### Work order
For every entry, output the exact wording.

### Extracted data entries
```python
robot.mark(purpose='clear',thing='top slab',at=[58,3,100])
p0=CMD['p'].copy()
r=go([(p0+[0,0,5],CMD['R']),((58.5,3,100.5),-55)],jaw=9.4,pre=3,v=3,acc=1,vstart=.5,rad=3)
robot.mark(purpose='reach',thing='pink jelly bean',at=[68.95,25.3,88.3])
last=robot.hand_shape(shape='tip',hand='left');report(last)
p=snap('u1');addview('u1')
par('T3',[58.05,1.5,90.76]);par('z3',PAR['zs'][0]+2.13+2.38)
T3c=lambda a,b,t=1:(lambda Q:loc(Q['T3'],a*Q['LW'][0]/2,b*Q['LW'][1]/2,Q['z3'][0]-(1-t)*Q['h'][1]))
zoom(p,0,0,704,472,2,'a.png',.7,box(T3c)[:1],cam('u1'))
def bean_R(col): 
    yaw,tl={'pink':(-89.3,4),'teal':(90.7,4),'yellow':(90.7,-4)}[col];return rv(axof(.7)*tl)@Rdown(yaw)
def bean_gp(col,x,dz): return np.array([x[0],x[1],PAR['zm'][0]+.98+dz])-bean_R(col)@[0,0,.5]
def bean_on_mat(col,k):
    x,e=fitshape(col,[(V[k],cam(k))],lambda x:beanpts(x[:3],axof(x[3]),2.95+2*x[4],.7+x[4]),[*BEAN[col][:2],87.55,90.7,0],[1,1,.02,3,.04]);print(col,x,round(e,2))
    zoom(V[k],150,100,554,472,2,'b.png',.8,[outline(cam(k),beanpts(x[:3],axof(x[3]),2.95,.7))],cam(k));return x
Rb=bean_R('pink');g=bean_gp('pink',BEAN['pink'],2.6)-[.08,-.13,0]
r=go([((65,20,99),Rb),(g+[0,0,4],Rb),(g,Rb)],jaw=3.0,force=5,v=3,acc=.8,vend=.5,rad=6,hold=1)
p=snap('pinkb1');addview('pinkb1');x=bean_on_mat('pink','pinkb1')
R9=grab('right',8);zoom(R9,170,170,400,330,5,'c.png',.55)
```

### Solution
```python
robot.mark(purpose='clear',thing='top slab',at=[58,3,100])
p0=CMD['p'].copy()
r=go([(p0+[0,0,5],CMD['R']),((58.5,3,100.5),-55)],jaw=9.4,pre=3,v=3,acc=1,vstart=.5,rad=3)
robot.mark(purpose='reach',thing='pink jelly bean',at=[68.95,25.3,88.3])
last=robot.hand_shape(shape='tip',hand='left');report(last)
p=snap('u1');addview('u1')
par('T3',[58.05,1.5,90.76]);par('z3',PAR['zs'][0]+2.13+2.38)
T3c=lambda a,b,t=1:(lambda Q:loc(Q['T3'],a*Q['LW'][0]/2,b*Q['LW'][1]/2,Q['z3'][0]-(1-t)*Q['h'][1]))
zoom(p,0,0,704,472,2,'a.png',.7,box(T3c)[:1],cam('u1'))
def bean_R(col): 
    yaw,tl={'pink':(-89.3,4),'teal':(90.7,4),'yellow':(90.7,-4)}[col];return rv(axof(.7)*tl)@Rdown(yaw)
def bean_gp(col,x,dz): return np.array([x[0],x[1],PAR['zm'][0]+.98+dz])-bean_R(col)@[0,0,.5]
def bean_on_mat(col,k):
    x,e=fitshape(col,[(V[k],cam(k))],lambda x:beanpts(x[:3],axof(x[3]),2.95+2*x[4],.7+x[4]),[*BEAN[col][:2],87.55,90.7,0],[1,1,.02,3,.04]);print(col,x,round(e,2))
    zoom(V[k],150,100,554,472,2,'b.png',.8,[outline(cam(k),beanpts(x[:3],axof(x[3]),2.95,.7))],cam(k));return x
Rb=bean_R('pink');g=bean_gp('pink',BEAN['pink'],2.6)-[.08,-.13,0]
r=go([((65,20,99),Rb),(g+[0,0,4],Rb),(g,Rb)],jaw=3.0,force=5,v=3,acc=.8,vend=.5,rad=6,hold=1)
p=snap('pinkb1');addview('pinkb1');x=bean_on_mat('pink','pinkb1')
R9=grab('right',8);zoom(R9,170,170,400,330,5,'c.png',.55)
```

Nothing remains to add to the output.